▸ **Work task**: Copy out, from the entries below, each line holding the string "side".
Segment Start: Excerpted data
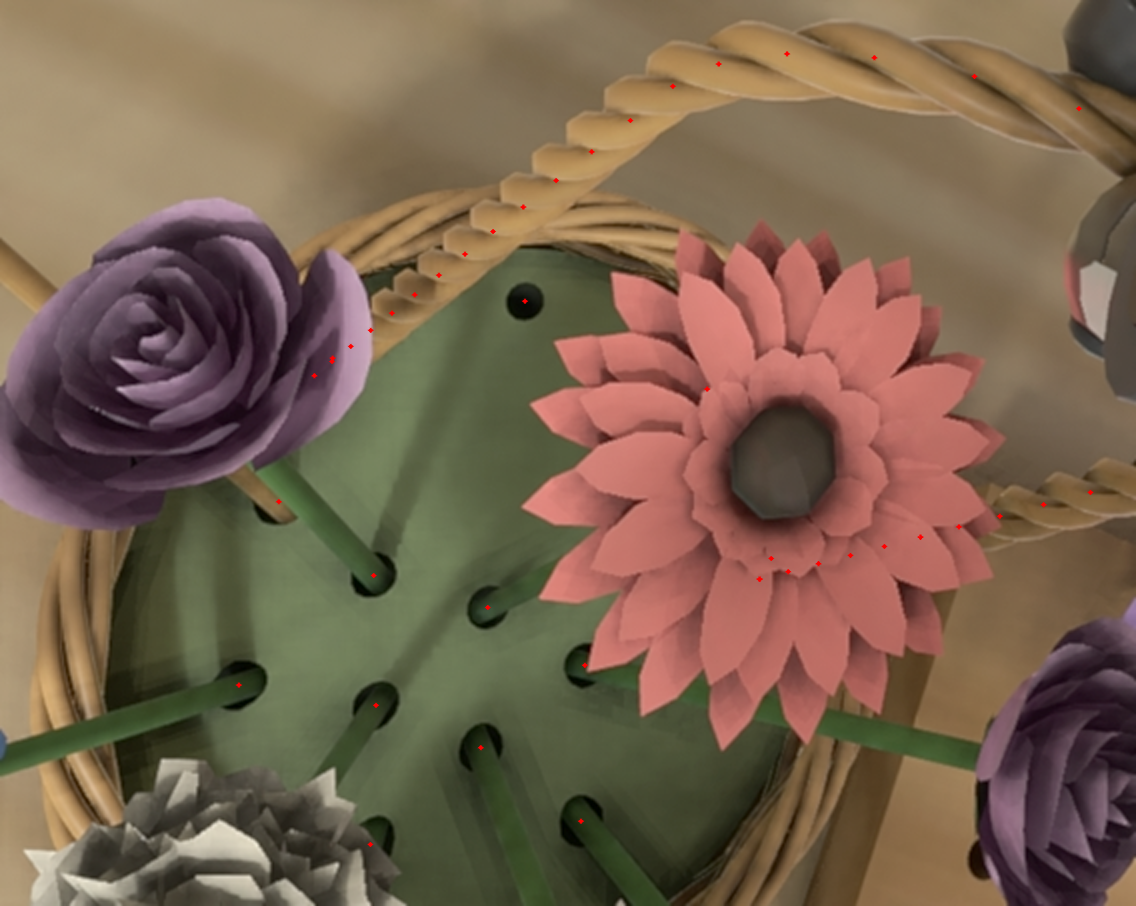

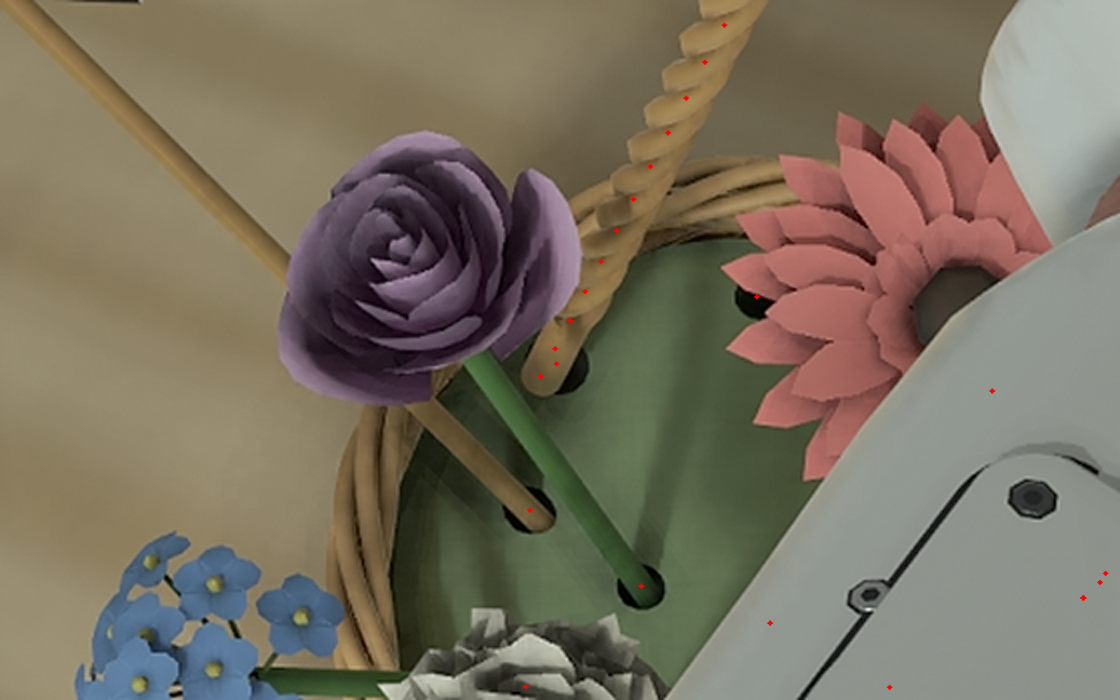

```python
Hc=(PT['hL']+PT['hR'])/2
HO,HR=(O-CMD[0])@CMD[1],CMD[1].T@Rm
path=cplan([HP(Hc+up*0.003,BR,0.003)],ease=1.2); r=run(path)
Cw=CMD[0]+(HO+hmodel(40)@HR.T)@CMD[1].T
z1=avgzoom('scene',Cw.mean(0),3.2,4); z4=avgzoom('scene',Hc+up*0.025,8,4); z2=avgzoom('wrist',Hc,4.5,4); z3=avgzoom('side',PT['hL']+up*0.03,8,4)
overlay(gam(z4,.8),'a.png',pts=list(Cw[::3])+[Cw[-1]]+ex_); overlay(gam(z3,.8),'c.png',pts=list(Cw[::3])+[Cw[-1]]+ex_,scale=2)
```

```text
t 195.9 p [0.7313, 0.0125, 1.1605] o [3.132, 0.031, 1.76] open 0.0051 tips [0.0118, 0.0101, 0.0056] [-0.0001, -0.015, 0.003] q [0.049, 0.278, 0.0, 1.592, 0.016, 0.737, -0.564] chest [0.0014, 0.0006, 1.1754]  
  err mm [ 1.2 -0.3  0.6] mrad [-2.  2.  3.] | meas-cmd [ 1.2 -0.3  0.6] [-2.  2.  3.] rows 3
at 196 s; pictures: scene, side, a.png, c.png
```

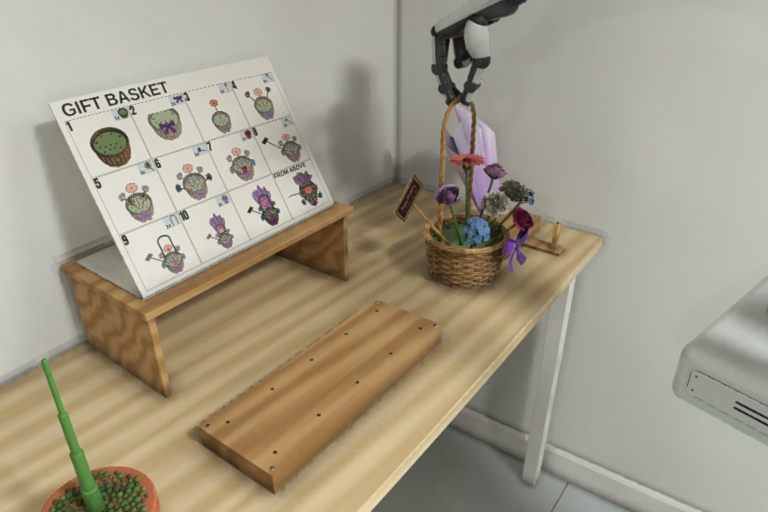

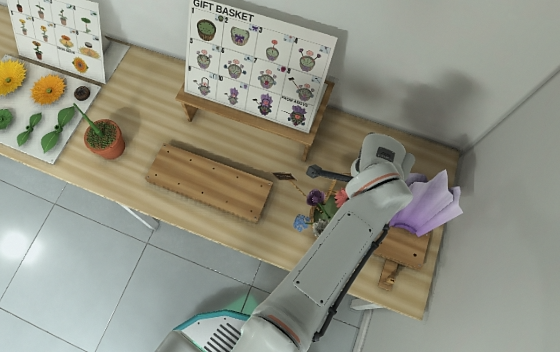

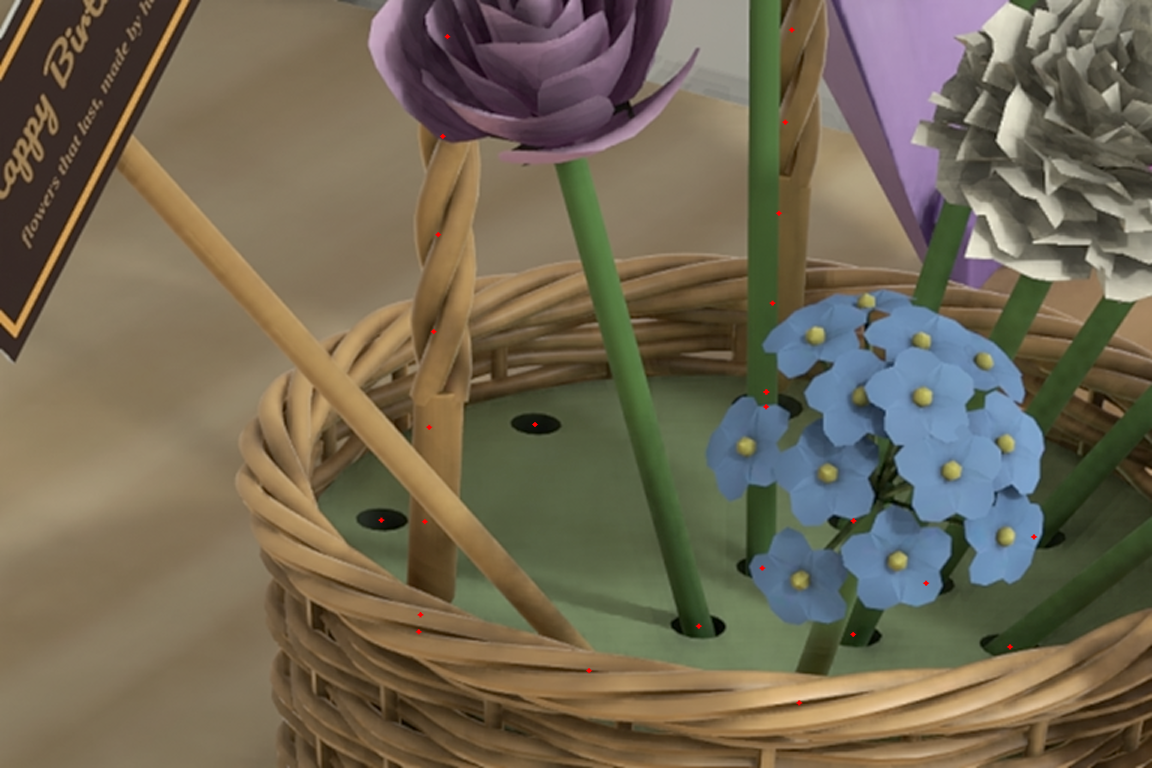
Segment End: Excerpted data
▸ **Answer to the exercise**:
z1=avgzoom('scene',Cw.mean(0),3.2,4); z4=avgzoom('scene',Hc+up*0.025,8,4); z2=avgzoom('wrist',Hc,4.5,4); z3=avgzoom('side',PT['hL']+up*0.03,8,4)
at 196 s; pictures: scene, side, a.png, c.png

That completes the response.